As much as the $4 trillion budget President Barack Obama sent to Congress Monday is a highly political document giving his allies things to rally around and his opponents proposals about which to grouse, the spending plan succeeds at putting two issues of irrefutable importance front and center — the nation's failure to address its crumbling infrastructure at home and the growing pile of profits held by U.S. firms abroad.
Finding a solution to both these problems ought to be a higher priority for Washington than holding up funding for the U.S. Department of Homeland Security or even finding ways to finance community college. And as it happens, Mr. Obama has chosen to link them — proposing a substantial increase in spending on roads and bridges that would be financed by a 14-to-19 percent tax on foreign earnings.
This is not necessarily the ideal solution for transportation. In the past, the federal government has relied more heavily on motor fuel taxes as a "user fee" on drivers since the more cars and trucks were driven, the more taxes were paid. But the failure of Congress to raise the tax to match inflation (the tax on gasoline has been stuck at 18.4 cents per gallon for more than two decades) and the rise of fuel efficient vehicles has created a severe funding shortfall in the federal Highway Trust Fund and a substantial backlog of construction and repair projects nationwide.
What's needed is an injection of spending and the sooner the better since congestion and disrepair is only getting more costly to consumers and businesses alike. If Congress is unwilling to raise the politically-unpopular gas tax (even at a time when a massive decline in oil prices would more than insulate motorists from the higher levy), then closing the loophole on overseas profits makes considerable sense.
General Electric, Microsoft, Pfizer, Apple — the list of corporations with tens of billions of dollars in what's technically known as Indefinitely Reinvested Earnings is substantial. Overall, there's more than $2 trillion parked offshore, stuck there in large measure because the corporate tax rate in the U.S. is far higher than it is in much of the rest of the world (although it also offers a considerable number of loopholes, but that's another problem for another day).
What the president is proposing is far below the 35 percent top rate on domestic corporate earnings. And the beauty of the plan is that everyone wins — offshore earnings come home and get taxed at a lower rate, these and other companies then benefit from infrastructure upgrades and the U.S. economy gets a multi-billion-dollar infusion of construction projects that will put hundreds of thousands more Americans to work.
This is an idea that will find supporters among Democrats and Republicans alike. Maryland Rep. John Delaney has offered a variation on this idea of using international tax reform to pay for domestic infrastructure and found co-sponsors for his legislation from both sides of the aisle. And while some companies may protest the idea of paying more in taxes, they ought to recognize that it also puts the U.S. on a path to reducing its overall corporate tax rate.

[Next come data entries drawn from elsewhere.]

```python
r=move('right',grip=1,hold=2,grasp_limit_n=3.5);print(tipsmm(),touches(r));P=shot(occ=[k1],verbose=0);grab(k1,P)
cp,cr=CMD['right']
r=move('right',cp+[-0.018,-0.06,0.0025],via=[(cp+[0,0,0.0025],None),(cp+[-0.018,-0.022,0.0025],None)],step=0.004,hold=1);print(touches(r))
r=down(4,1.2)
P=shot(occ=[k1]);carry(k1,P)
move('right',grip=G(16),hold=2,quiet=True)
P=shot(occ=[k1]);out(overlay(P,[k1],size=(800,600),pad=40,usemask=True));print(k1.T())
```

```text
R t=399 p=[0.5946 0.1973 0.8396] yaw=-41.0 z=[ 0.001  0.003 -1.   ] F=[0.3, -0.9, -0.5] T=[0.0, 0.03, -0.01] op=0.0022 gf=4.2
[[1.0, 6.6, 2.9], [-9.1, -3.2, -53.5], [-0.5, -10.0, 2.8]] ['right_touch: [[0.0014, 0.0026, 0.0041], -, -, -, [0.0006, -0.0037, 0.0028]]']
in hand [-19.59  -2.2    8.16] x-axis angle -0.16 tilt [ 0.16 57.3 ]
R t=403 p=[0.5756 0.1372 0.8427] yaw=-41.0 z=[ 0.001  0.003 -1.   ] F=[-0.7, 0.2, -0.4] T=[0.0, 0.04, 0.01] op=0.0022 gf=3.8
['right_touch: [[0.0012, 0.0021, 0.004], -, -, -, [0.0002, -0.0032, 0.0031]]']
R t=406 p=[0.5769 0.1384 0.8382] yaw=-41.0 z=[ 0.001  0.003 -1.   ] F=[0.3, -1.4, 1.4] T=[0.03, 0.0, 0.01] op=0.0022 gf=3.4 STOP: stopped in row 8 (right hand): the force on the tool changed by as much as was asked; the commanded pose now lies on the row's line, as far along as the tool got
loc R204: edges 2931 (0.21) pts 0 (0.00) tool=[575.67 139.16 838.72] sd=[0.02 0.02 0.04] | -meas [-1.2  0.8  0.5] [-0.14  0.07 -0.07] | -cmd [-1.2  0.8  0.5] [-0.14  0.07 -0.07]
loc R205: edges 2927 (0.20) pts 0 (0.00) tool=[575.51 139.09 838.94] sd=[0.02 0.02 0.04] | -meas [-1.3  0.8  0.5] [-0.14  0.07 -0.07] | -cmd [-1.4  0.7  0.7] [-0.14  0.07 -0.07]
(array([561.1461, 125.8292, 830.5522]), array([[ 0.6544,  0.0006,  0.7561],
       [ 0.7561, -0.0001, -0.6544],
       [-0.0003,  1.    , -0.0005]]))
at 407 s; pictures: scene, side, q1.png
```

Indeed, there aren't a lot of options short of raising the gas tax. Republican lawmakers are unlikely to embrace Mr. Obama's ideas about reducing income inequality through higher taxes on the rich or lifting the lid on sequestration. Yet the business community is also crying out for a solution to the nation's growing transportation woes. A recent U.S. Chamber of Commerce survey found nine out of 10 middle market executives (those from mid-size companies, a sector expected to create about two-thirds of U.S. jobs) support higher taxes for better infrastructure.
Meanwhile, the American Society of Civil Engineers gives U.S. roads a grade of "D" in its most recent report card on infrastructure. Dams, water systems, levees, airports, transit and the electrical grid are scored in the same near-failing neighborhood. These crumbling assets, and the nation's inability to keep up their maintenance, are just as scary a deficit as the financial one. Under those circumstances, the U.S. can ill afford to continue to ignore foreign profits. Whether the president's proposed 19 percent tax rate is still too high is worthy of debate, but allowing those profits to avoid U.S. taxes altogether is simply not feasible.